Walter Brueggemann, 1933 – 2025, American Protestant Old Testament theologian
I want to be willing to let go, to forgive. but dare not ask for the will to forgive, in case you give it to me and I am not yet ready. I am not yet ready for my heart to soften. I am not yet ready to be vulnerable again. Not yet ready to see that there is humanity in my tormentor’s eyes or that the one who hurt me may also have cried. I am not yet ready for the journey. I am not yet interested in the path. I am at the prayer before the prayer of forgiveness.
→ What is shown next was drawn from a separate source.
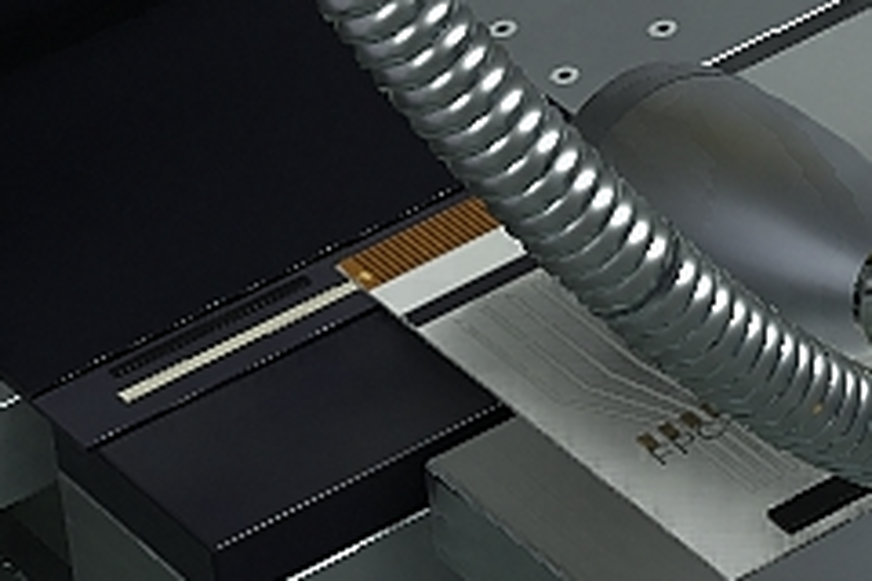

Grant me the will to want to forgive. Grant it to me not yet but soon Can I even form the words? Forgive me? Dare I even look? Do I dare to see the hurt I have caused: I can glimpse all the shattered pieces of that fragile thing that soul trying to rise on the broken wings of hope. But only out of the corner of my eye. I am afraid of it. And if I am afraid to see How can I not be afraid to say: Forgive me?
Is there a place where we can meet? You and me The place in the middle where we straddle the lines Where you are right and I am right too. And both of us are wrong and wronged. Can we meet there? And look for the place where the path begins The path that ends when we forgive.